Nobody wants to be faced with the choice of either retiring broke or working till they drop dead. Yet if you have no retirement savings, that's the future you're headed for. Here's the good news: No matter how badly you've dragged your feet on saving for retirement, you still have a chance to turn things around.
People aren't saving for retirement
GOBankingRates' 2017 retirement savings survey produced some grim statistics. A third of survey respondents said they had exactly nothing saved for retirement; another 21% said they had less than $10,000 saved. Retirees aged 65 and up spend an average of about $45,000 per year, so if you don't have at least enough retirement savings to provide that level of income for 25 years or so, you're in serious trouble. The truly disturbing finding was that the lack of retirement funds isn't limited to younger workers: 29% of respondents aged 55 and up reported having no retirement savings.
Retirement savings are a necessity, not a luxury
If you end up retiring with no money saved up, your options are pretty grim. If you think you can get by on Social Security benefits alone, then you're in for a rude awakening -- and a drastic change in lifestyle. Most workers agree that saving for retirement is important, but too often it takes a backseat to other financial priorities, like paying off student loans, buying a house, paying for the kids' college tuition, and so on. These are all important financial concerns, but saving for retirement is not optional, and you should always dedicate at least some of your income to it.
Pay yourself first
The first step in getting a respectable retirement savings balance is to move it up to the top of your priority list. Most people take each paycheck, divide it up to cover various expenses, and then stick whatever is left over into savings. Most months, there'll be nothing left over, and thus nothing gets saved. Change your approach up and make sure a portion of each paycheck is always going into your retirement savings. The easiest way to do this is to speak to your payroll handler and arrange for a percentage of your wages to be automatically deposited into your 401(k) or IRA -- before you even have the chance to touch that money.
But what if I don't have enough?
Many people are afraid of the "pay yourself first" system because they never have money left over at the end of each month, so they're afraid they'll be unable to pay all their bills if some of their earnings are being funneled into retirement savings. What they don't realize is that nearly everybody suffers from "expense creep." Think about the last time you got a raise. You were probably thrilled to have that extra income for a while, but within a few months, you realized you were once again spending everything you made. Like goldfish that grow to fit the size of their environment, our expenses will grow to consume all our available income. If you pay yourself first, you're keeping the goldfish bowl as small as possible.

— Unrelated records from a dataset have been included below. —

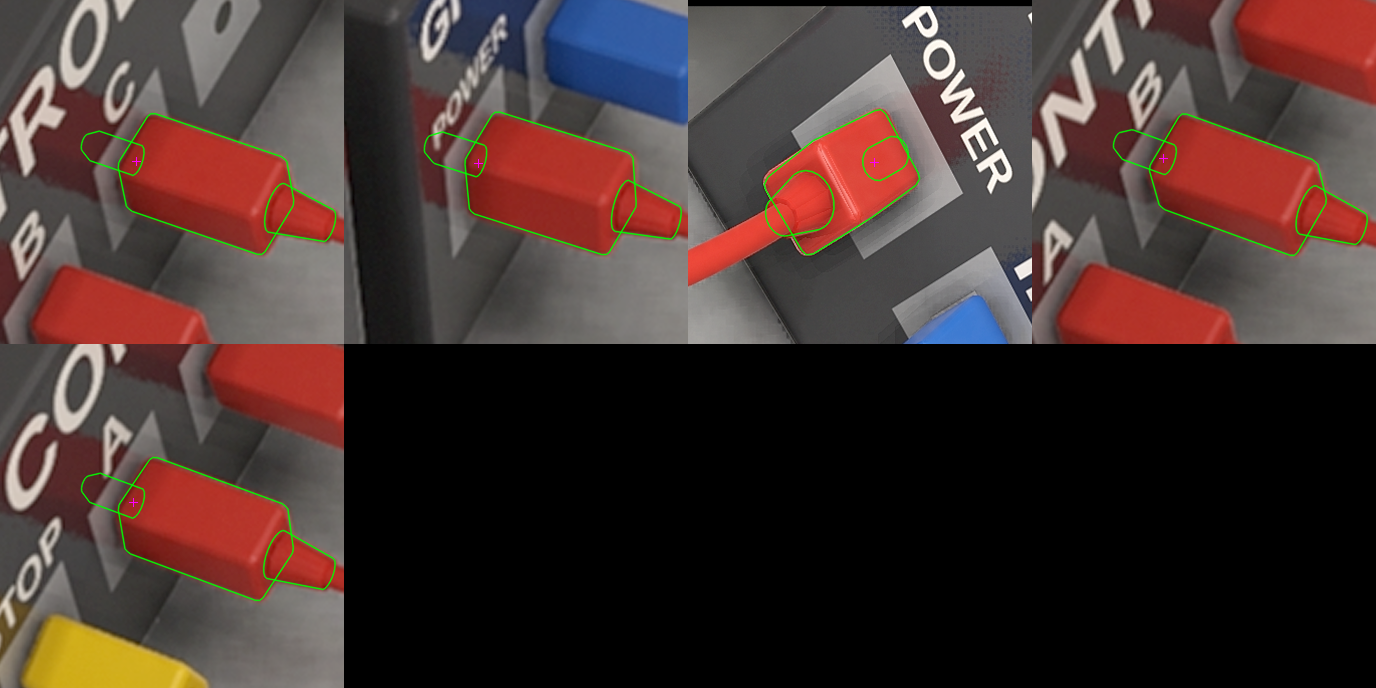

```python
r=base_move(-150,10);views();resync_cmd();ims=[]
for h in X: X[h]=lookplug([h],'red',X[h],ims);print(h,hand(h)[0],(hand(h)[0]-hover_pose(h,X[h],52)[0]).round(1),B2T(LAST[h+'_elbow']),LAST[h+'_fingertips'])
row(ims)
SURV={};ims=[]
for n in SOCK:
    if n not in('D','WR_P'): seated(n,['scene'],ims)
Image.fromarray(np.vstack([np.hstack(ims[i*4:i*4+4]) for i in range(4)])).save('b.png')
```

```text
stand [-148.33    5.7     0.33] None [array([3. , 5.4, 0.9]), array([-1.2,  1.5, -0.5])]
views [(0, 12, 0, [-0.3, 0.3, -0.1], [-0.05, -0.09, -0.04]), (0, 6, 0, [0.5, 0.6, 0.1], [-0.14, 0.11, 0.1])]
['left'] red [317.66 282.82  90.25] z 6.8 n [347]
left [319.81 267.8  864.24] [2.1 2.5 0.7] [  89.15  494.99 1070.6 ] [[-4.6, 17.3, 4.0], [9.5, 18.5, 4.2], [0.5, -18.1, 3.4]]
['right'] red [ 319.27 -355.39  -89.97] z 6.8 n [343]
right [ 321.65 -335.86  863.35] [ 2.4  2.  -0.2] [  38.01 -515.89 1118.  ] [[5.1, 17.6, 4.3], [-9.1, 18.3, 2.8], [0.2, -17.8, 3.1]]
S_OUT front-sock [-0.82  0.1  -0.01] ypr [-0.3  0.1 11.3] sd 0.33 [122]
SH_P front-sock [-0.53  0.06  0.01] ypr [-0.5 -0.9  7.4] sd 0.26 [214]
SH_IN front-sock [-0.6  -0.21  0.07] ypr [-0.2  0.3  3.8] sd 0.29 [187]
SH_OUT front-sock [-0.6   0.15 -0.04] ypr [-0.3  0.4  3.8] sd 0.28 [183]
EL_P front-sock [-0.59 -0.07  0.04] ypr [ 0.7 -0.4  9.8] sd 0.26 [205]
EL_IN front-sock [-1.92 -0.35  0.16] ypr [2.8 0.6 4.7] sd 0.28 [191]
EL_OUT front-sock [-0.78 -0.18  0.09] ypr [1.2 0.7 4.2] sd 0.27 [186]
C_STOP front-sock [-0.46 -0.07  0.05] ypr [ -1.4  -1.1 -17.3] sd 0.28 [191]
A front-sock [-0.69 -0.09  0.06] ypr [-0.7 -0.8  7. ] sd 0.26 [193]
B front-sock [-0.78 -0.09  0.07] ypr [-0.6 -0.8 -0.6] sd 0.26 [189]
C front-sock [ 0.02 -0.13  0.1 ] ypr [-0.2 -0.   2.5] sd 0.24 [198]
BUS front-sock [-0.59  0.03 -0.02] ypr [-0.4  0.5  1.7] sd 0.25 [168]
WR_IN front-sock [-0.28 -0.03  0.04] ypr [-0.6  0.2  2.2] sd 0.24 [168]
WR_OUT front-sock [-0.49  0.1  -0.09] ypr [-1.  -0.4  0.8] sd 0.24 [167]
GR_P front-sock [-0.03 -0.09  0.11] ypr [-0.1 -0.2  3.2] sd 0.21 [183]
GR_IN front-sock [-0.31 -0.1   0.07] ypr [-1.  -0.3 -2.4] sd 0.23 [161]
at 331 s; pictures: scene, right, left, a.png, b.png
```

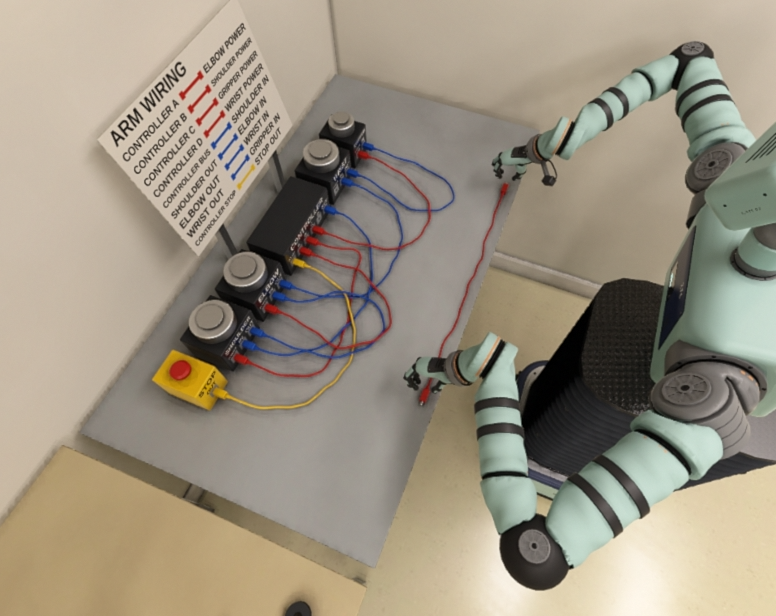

If up until now you've been spending everything you make, start with a small "pay yourself first" plan. If you have a 401(k) plan available, set up a tiny contribution to begin with -- say, 1% or 2% of your income. Since this money comes out of pre-tax dollars, the impact on your budget will be even smaller than 1% or 2% of your disposable income. If you don't have a 401(k) plan, set up an IRA and start up an automatic transfer scheduled right after you get paid. Again, keep it to a fairly tiny percentage of your income for now. Once your plan has been running for about three months, increase the percentage a bit and wait for your budget to adjust. By making the saving process gradual, you won't be suddenly depriving yourself of income you need.
Have a plan
Unless you have a truly enormous income, saving 2% a month won't be enough to create a well-funded retirement savings account. Most workers need to save at least 10% of their income to eventually fund a comfortable retirement, and saving 15% is much better. As you gradually increase your contributions, you should aim to hit 10% within 18 months without putting much strain on your budget. If possible, keep increasing your percentage until you're saving at least 15%. You can play around with a retirement calculator to figure out how much you really need to save and then see how much you'll need to set aside each month to reach that sum in time for retirement.
But what if I've waited too long?
This method of gradually increasing your retirement savings will work perfectly if you still have a few decades to go before retirement, but if you're in your 50s or even 60s, you'll have to work a lot harder to save enough. Contributing 10% or even 15% of your income to your retirement account won't cut it. That means you'll need to do some major surgery on your expenses in order to free up the extra money. Another option is to find a part-time job or start a side gig to bring in some extra income, and then put every penny of that extra money into your retirement savings accounts. And you may need to delay your retirement by a few years to give yourself more time to save and earn delayed-retirement credits from Social Security. If you've waited this long to save, you'll probably need to scale back your more grandiose plans for retirement, but you should end up with enough to live comfortably without working yourself right into the grave.